Luis Buñuel murió el 29 de julio de 1983, hace justo 35 años, y para indagar más en la mente de una figura fascinante la Biblioteca Nacional invita al público a visitar el “tesoro” que guarda y que recorre su obra. Películas, cartas, libros, guiones o ensayos sobre el cine de Buñuel (Calanda, Teruel, 1900) forman parte de los fondos de la Biblioteca, destino obligado para todo aquel que quiera adentrarse en la labor del primer director español en ganar un Oscar…

Entre ellas destaca la obra autobiográfica Mi último suspiro, en la que describe cómo entró al mundo del cine gracias a la afición que le persiguió desde su infancia, el teatro, y cómo puso en imágenes las experiencias vitales que le marcaron desde su infancia en Zaragoza.
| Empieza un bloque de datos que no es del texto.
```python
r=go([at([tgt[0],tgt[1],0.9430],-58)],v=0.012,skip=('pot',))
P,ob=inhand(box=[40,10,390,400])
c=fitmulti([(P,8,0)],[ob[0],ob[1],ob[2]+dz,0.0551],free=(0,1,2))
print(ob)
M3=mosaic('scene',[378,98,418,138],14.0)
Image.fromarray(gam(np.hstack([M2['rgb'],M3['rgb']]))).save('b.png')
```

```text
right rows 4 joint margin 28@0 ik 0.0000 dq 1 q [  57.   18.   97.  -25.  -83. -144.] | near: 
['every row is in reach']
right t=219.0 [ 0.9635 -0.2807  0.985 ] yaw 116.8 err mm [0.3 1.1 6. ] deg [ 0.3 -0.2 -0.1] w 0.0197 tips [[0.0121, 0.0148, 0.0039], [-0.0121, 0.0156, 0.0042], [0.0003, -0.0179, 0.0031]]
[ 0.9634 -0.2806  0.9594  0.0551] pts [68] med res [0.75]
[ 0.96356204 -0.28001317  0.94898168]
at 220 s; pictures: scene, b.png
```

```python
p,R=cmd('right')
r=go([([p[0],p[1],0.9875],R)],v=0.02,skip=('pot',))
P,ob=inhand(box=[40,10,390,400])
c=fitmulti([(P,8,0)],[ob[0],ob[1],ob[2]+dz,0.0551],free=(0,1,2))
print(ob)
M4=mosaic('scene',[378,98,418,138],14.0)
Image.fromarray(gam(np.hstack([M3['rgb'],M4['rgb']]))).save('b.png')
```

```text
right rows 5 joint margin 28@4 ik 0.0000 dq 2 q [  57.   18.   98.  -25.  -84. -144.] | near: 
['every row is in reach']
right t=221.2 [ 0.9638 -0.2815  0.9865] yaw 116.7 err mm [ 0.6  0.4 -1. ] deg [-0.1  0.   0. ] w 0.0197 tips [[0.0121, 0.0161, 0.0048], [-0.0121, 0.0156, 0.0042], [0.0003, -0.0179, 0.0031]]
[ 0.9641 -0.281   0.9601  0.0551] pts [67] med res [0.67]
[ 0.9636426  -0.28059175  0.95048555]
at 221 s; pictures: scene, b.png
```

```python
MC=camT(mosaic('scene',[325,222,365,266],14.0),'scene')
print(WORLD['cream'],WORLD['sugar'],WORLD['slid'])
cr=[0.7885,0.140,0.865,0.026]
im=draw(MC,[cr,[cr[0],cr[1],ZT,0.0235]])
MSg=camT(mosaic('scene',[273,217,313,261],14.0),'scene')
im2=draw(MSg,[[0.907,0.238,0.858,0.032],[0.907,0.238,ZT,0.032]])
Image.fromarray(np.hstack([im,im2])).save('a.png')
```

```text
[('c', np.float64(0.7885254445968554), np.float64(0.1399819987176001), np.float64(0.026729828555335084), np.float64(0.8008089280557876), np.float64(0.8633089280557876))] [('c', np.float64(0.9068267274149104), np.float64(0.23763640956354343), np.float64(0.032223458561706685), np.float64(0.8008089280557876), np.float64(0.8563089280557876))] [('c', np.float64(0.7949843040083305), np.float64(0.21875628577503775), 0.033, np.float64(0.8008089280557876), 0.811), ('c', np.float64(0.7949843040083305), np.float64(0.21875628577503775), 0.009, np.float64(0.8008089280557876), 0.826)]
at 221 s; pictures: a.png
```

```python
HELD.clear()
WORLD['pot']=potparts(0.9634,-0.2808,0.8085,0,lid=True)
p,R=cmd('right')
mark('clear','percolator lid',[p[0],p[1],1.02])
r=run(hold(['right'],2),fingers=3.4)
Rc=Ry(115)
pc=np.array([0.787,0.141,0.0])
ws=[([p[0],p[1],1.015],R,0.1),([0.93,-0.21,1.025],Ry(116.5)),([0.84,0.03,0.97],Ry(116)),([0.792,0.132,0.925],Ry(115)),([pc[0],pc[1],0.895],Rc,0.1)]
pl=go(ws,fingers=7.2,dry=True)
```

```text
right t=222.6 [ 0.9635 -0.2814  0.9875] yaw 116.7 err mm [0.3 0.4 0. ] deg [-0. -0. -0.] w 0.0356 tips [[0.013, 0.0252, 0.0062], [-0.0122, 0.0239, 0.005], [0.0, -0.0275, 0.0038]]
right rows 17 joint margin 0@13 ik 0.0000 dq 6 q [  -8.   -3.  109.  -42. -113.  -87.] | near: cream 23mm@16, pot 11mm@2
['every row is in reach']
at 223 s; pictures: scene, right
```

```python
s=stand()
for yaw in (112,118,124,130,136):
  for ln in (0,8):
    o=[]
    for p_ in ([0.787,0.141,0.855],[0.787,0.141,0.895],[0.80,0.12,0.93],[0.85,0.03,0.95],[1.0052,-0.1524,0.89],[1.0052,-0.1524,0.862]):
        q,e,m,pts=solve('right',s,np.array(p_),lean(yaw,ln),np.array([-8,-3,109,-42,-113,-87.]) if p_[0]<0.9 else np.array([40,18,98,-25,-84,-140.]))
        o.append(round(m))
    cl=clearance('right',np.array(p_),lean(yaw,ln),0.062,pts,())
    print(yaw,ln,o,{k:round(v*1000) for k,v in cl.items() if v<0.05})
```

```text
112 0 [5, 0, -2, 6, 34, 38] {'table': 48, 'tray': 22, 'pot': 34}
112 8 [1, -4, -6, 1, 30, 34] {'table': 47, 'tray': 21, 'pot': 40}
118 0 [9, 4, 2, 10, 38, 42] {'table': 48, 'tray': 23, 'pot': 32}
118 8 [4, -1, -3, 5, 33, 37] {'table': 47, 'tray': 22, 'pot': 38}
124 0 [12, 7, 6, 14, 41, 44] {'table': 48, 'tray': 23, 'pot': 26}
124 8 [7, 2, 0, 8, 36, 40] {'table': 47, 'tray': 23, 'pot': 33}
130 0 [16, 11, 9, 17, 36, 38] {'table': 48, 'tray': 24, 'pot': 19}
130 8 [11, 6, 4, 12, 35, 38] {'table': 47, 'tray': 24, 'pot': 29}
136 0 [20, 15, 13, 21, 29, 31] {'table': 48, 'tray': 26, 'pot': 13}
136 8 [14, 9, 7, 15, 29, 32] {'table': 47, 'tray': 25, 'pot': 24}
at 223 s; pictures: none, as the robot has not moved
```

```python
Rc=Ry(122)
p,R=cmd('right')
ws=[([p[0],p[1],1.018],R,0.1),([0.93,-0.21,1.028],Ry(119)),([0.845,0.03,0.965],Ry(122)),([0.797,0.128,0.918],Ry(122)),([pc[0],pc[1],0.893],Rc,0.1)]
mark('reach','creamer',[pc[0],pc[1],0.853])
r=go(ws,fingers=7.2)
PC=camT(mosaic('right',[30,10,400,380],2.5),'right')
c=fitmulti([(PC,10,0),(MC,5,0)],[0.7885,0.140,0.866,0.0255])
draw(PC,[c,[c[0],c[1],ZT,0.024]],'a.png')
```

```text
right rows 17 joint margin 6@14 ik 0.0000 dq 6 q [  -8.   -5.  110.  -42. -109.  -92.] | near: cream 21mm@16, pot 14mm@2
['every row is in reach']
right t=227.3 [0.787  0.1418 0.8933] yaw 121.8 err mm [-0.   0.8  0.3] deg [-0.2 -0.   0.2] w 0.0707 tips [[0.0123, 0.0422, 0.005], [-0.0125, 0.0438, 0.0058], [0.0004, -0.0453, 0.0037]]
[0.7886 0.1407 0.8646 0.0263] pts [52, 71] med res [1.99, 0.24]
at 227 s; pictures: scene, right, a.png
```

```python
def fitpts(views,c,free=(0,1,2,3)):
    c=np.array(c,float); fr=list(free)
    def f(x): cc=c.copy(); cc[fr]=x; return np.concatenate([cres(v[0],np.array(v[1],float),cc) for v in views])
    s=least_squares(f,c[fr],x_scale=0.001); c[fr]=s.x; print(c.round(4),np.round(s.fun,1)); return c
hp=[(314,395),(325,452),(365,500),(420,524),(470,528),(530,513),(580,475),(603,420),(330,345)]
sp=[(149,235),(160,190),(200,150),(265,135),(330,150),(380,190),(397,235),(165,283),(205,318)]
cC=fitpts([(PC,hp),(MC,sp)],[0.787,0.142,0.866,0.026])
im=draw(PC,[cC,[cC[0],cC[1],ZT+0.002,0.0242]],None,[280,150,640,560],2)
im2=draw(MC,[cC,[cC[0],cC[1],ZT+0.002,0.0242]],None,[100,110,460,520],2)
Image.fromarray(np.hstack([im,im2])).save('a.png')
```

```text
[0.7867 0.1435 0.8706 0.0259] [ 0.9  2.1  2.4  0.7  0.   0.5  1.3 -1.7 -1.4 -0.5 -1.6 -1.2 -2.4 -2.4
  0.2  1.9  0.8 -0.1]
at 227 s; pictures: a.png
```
Con apenas 17 años, Buñuel viajó a Madrid para continuar sus estudios y vivir, durante siete años, en la Residencia de Estudiantes, donde descubre el infinito mundo de las vanguardias.

Allí se introdujo especialmente en el ultraísmo, movimiento caracterizado por su oposición al modernismo y a la Generación del 98, conviviendo con intelectuales y artistas como Rafael Alberti, Federico García Lorca o Salvador Dalí.

Durante esa etapa, publicó algunos poemas en revistas poéticas como Horizonte Vltra, que se encuentran disponibles en la hemeroteca digital de la BNE, conocidas como vehículos de manifestación de las vanguardias literarias españolas.

Más tarde, en 1925, se trasladó a París como secretario de Eugenio D’Ors, donde tomó la decisión vital de convertirse en cineasta tras asistir a ver Las tres luces, de Fritz Lang, disponible, también, en la sala Barbieri de la Biblioteca.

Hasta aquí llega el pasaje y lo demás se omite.